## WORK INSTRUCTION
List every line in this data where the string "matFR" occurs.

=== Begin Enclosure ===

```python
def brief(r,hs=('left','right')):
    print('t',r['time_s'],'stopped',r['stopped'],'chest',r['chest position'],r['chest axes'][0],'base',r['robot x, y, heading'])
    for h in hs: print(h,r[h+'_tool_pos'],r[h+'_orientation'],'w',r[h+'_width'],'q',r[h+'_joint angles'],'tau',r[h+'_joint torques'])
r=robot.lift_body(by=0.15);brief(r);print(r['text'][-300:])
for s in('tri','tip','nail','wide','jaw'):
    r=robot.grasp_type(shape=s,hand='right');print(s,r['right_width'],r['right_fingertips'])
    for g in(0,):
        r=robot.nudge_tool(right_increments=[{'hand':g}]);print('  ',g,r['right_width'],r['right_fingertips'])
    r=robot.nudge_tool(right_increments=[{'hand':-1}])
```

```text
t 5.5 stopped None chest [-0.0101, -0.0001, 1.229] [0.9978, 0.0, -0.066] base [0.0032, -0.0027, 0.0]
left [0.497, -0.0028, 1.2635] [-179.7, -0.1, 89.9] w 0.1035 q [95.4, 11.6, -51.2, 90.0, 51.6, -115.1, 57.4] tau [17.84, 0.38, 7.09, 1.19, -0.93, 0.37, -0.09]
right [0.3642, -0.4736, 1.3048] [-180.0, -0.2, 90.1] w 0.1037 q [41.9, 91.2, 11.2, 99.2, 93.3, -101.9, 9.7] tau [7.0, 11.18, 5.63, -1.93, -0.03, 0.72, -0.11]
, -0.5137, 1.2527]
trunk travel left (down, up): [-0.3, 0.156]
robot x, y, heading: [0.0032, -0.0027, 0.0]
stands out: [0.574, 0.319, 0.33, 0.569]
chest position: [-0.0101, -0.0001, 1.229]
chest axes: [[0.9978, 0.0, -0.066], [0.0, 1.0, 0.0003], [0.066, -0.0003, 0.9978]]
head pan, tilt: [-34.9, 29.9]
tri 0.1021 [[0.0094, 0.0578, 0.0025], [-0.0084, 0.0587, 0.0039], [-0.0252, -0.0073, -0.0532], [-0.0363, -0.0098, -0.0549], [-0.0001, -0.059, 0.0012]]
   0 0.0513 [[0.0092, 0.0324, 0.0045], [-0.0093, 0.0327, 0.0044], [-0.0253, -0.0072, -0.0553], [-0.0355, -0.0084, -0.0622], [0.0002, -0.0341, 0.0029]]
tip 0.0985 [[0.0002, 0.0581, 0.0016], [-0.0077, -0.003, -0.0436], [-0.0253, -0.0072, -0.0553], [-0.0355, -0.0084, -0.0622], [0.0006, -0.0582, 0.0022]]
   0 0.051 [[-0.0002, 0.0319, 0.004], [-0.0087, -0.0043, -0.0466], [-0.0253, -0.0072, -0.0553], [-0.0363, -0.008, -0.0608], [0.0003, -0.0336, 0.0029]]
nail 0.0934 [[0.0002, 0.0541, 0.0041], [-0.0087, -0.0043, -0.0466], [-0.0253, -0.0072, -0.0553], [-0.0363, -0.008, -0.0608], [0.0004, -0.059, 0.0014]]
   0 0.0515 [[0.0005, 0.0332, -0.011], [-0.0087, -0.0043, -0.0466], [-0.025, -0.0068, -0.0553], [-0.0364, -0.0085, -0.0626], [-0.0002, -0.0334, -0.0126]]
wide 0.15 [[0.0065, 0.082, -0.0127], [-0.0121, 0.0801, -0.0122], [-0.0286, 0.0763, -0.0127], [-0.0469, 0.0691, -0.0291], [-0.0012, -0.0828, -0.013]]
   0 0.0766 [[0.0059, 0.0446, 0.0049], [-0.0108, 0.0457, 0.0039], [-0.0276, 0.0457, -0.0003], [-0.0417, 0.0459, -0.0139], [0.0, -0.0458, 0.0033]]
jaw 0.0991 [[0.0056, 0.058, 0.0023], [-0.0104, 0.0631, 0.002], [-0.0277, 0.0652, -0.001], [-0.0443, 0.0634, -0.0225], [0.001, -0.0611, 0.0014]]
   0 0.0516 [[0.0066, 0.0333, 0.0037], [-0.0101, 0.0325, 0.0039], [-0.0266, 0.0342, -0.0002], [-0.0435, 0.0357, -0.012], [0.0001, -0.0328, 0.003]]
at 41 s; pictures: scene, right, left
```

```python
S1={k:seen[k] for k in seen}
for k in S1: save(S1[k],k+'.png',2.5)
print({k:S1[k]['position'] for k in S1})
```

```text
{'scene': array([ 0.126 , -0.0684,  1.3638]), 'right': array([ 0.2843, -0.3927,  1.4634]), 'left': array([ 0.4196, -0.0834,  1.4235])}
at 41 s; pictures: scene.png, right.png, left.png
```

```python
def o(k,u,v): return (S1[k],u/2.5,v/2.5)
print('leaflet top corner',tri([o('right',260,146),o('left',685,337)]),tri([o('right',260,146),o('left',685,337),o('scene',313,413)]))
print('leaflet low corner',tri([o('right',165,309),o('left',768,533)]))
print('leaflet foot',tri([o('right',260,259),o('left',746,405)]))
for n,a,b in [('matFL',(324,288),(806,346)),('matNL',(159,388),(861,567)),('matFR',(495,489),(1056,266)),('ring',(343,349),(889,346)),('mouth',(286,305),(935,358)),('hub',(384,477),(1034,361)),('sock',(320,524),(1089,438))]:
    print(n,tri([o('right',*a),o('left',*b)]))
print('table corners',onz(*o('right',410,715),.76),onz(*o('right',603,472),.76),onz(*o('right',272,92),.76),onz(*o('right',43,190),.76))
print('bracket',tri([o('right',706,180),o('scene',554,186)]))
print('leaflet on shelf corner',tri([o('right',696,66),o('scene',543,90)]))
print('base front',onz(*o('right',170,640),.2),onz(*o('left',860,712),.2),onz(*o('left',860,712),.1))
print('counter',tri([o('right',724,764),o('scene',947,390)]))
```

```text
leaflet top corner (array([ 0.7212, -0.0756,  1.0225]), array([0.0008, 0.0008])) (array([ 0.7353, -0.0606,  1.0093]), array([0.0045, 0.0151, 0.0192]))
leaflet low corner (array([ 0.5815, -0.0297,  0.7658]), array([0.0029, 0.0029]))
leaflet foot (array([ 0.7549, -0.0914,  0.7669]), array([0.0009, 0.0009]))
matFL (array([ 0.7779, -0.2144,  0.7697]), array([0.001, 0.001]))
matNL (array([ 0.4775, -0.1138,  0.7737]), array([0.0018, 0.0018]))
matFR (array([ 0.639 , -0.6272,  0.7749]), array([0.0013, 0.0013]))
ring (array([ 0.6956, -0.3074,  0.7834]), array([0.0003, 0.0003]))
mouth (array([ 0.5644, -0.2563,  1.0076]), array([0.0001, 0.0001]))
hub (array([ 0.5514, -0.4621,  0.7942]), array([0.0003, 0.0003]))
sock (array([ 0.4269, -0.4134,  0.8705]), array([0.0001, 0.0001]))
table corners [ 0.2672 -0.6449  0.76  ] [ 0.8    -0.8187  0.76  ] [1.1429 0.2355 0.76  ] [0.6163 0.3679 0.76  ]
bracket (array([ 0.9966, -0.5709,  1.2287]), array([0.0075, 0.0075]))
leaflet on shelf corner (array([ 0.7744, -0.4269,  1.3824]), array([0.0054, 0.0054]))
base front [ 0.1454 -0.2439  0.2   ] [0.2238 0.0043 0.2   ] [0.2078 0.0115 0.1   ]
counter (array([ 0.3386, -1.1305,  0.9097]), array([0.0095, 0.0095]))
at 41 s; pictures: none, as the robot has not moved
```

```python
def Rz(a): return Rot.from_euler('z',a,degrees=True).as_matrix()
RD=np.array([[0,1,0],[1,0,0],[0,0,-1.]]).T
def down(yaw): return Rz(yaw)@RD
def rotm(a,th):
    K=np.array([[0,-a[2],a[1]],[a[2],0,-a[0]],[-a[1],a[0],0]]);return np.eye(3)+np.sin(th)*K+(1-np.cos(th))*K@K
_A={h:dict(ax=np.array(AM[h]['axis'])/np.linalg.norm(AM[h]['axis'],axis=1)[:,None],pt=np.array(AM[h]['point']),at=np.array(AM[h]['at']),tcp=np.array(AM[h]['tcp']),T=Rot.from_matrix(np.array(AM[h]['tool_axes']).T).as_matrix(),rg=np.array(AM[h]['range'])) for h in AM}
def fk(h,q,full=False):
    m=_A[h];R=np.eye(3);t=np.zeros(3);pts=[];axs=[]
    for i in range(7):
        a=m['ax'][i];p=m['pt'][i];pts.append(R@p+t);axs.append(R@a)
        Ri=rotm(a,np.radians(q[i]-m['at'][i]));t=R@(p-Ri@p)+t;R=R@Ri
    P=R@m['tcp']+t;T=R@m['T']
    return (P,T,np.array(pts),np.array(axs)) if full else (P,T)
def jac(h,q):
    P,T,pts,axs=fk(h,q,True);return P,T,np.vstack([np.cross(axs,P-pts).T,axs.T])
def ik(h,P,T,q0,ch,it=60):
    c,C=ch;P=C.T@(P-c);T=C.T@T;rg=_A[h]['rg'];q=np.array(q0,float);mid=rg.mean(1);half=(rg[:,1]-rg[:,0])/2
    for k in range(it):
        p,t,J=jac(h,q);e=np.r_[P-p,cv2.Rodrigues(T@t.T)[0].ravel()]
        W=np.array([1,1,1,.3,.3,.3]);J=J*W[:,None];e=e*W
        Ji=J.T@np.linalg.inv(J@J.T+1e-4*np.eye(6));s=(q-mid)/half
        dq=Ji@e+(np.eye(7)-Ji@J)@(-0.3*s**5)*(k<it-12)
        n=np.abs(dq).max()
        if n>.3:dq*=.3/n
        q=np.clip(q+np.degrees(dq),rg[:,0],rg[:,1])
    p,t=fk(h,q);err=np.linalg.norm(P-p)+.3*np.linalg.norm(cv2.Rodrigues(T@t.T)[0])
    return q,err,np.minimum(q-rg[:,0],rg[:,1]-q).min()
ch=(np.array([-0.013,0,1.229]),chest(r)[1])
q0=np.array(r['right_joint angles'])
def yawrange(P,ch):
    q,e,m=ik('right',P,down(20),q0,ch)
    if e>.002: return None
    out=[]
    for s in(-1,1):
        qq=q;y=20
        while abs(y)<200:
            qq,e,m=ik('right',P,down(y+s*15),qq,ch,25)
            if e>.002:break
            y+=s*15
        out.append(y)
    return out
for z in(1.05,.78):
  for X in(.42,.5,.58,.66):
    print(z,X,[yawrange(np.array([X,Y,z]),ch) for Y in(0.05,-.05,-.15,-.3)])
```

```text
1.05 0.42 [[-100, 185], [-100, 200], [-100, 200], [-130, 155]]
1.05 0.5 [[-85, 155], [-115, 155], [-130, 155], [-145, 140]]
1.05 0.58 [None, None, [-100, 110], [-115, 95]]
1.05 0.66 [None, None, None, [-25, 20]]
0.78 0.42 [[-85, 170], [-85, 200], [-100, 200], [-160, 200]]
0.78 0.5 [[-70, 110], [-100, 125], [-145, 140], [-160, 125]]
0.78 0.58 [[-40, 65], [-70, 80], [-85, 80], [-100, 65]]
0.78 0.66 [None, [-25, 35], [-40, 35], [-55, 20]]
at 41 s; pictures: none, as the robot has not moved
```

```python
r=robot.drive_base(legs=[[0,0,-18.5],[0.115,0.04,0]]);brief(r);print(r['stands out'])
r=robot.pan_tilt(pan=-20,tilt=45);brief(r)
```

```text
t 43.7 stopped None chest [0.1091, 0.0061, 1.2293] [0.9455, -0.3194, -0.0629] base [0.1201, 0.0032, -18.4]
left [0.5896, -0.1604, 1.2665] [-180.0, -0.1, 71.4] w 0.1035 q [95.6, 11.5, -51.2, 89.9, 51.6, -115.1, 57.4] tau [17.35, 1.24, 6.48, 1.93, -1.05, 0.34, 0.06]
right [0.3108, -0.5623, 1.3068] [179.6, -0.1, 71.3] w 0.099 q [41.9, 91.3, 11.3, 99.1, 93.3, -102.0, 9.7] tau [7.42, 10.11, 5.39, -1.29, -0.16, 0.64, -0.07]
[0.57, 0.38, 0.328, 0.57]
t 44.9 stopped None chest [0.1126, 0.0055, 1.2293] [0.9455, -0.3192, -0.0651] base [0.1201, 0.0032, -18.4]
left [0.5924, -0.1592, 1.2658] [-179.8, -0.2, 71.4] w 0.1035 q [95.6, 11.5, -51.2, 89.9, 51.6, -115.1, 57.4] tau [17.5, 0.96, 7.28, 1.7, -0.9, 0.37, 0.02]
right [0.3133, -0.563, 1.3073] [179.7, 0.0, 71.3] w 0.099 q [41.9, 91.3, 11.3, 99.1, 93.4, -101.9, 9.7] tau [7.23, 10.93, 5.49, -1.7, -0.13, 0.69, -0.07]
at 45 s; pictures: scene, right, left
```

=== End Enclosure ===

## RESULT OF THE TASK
for n,a,b in [('matFL',(324,288),(806,346)),('matNL',(159,388),(861,567)),('matFR',(495,489),(1056,266)),('ring',(343,349),(889,346)),('mouth',(286,305),(935,358)),('hub',(384,477),(1034,361)),('sock',(320,524),(1089,438))]:
matFR (array([ 0.639 , -0.6272,  0.7749]), array([0.0013, 0.0013]))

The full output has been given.